We build these best practices into a project called Heighliner. Starting from developer-centric mind, we provides many pre-configured stacks covering popular programming languages and frameworks. For example, gin-vue is a toolchain preconfigured with the following tools and techniques:

  • Golang
  • Git Repository(Currently provided by GitHub)
  • Gin Framework
  • Swagger
  • Vue.js
  • Gorm
  • Docker
  • CI pipeline(Currently provided by GitHub Actions)
  • ArgoCD
  • Mariadb
  • Redis
  • Helm
  • Kubernetes
  • Nocalhost
  • Prometheus
  • Grafana
  • Jaeger
  • Loki

A toolchain composed of the above tools will support business development based on Golang. Preconfigured delivery flow speeds the DevOps process up. Pre-configured observation capabilities covering logs, metrics and distributed tracing. Database and messaging middleware ensures applications can handle stateful and asynchronous tasks with ease. GitOps based on ArgoCD and helm makes application publishing simple and efficient.

gin-vue-stack

Based on a stack like this, developers can spin a cloud-navite application up in minutes without the complexcity of configuration.
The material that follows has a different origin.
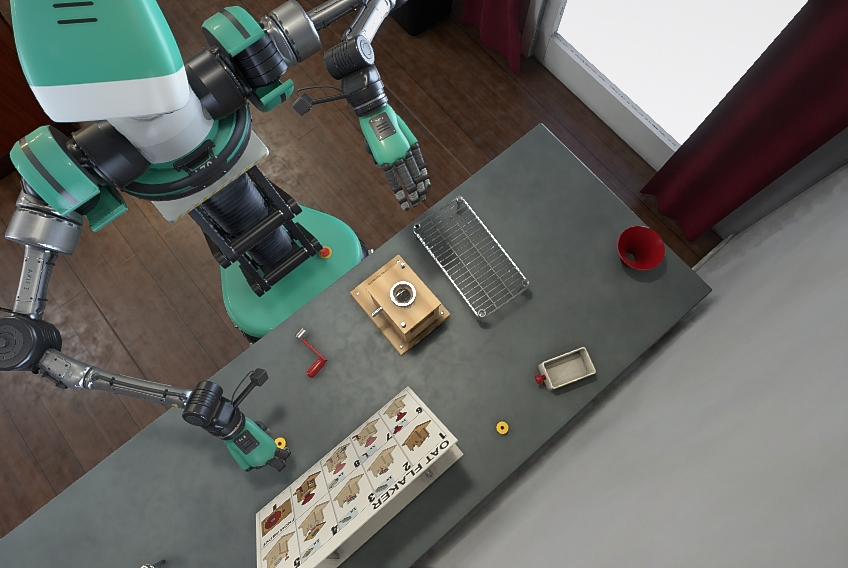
Stack is open source and transparent, which ensures that developers have no barriers to understand all the process of code from editing to deployment.

With this convention-over-configuration mindset, developers can enjoy the coding-testing-commiting inner development loop.

What's next?

A developer console can be built to display key states in delivery flow, such as build results, deployment versions, logs, traffic control rules, alerts etc. Developers can get any useful information in that console and can manipulate the application the way they want. Also, developers can customize by forking a copy on GitHub to meet their special needs.